Application Software

Case studies

System software in the real world

Classic case The Munich Linux Experiment (2004-2017)

In 2003, the city of Munich decided to migrate 14,000 government computers from Windows to Linux (LiMux - their custom Linux distribution). The goal was to save money on Microsoft licence fees and reduce dependence on a single commercial vendor.

By 2013 they had saved an estimated 10 million euros on licence costs. But the project faced constant political opposition, compatibility problems with Windows-only software used by other government departments, and user resistance. In 2017, a new city council voted to return to Windows. In 2020, they partially reversed that decision and began migrating back to Linux again.

Exam angle: This case illustrates the real-world consequences of OS choice: cost, compatibility, user training, and vendor lock-in.

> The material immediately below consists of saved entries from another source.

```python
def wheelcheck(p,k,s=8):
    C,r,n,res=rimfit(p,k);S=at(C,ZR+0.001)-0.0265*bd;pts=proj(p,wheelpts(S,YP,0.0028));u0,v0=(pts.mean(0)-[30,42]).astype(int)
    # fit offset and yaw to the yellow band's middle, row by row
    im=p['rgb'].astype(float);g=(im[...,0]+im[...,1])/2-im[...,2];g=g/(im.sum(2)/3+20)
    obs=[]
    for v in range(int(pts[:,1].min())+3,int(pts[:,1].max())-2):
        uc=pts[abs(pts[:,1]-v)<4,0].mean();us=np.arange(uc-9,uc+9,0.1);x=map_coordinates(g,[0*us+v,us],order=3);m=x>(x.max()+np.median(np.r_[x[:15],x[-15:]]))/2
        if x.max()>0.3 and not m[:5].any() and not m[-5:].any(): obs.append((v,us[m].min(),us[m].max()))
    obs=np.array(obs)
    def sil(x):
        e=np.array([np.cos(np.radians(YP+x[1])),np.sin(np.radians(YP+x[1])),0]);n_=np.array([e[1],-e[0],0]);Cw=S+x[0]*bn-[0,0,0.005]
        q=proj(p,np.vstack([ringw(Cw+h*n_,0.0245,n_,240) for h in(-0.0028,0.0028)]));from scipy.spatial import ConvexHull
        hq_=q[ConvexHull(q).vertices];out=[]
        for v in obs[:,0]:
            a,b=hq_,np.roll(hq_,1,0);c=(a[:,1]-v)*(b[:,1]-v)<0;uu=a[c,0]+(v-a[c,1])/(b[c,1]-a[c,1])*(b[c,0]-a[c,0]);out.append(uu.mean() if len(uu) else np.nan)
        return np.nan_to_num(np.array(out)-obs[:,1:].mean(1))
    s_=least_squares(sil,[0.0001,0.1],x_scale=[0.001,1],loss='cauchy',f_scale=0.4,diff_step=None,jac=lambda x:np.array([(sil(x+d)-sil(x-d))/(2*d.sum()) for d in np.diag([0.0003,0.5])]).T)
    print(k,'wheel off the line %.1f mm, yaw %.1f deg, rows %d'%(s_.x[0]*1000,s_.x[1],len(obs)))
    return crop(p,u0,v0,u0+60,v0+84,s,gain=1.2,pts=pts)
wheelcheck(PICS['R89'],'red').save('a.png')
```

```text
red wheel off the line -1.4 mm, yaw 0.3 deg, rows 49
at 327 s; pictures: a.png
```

It also shows that "open source is free" is not the same as "open source is cheaper" when you factor in support and migration costs.

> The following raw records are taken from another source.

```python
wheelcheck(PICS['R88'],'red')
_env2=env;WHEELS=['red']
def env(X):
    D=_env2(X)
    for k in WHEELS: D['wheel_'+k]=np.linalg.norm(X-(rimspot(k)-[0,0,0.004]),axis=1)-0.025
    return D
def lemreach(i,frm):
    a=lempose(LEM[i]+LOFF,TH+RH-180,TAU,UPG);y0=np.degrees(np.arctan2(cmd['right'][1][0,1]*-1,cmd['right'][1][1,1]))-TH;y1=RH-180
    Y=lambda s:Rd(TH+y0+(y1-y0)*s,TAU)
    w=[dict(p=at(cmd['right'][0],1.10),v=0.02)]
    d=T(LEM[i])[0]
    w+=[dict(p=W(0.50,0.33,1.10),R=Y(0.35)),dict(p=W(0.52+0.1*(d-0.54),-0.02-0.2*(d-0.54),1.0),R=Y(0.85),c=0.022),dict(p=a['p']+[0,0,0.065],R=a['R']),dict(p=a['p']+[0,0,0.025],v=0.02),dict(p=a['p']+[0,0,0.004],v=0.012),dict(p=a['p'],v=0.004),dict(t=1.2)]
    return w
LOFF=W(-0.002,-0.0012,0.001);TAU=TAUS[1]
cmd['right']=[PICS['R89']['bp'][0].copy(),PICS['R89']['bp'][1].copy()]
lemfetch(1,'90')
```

2020s case Android vs iOS: Two OS philosophies

In 2023, over 3.6 billion smartphones were in use globally, running almost entirely on two operating systems: Android (open source, used by Samsung, Google, OnePlus and many others) and iOS (proprietary, used exclusively on Apple iPhones).

Android's open nature means any manufacturer can use it and modify it, but this creates fragmentation - different devices run different Android versions, making security updates inconsistent. iOS is tightly controlled by Apple: all devices receive updates simultaneously, but users cannot install apps from outside Apple's App Store. This trade-off between openness and control is a direct consequence of OS design philosophy.

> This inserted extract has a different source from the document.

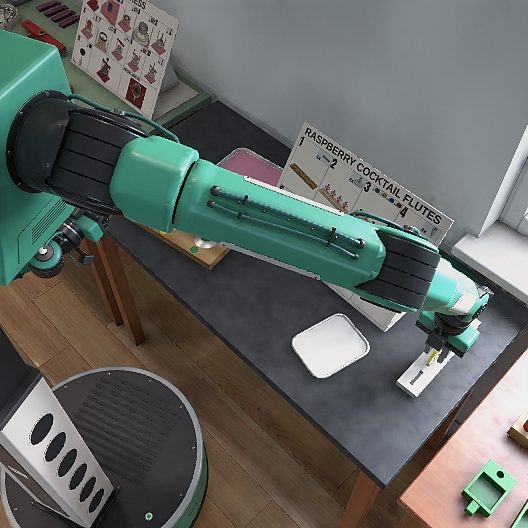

Exam angle: Use this to illustrate the distinction between open source and proprietary OS, and to discuss the advantages and disadvantages of each approach in terms of security, flexibility and cost.

Think deeper

Could application software exist without an operating system? Think about what the OS actually provides - memory management, file access, input handling. If there was no OS, what would each application need to do for itself?

In principle, an application could be written to directly control hardware without an OS - this is called "bare metal" programming and is used in some embedded systems (like a microwave's controller chip). But for a general-purpose computer, having every application manage its own memory, input devices and storage would be chaotic - programs would interfere with each other, and every developer would need to write thousands of lines of hardware-specific code. The OS exists precisely to solve this problem by providing a shared, managed platform.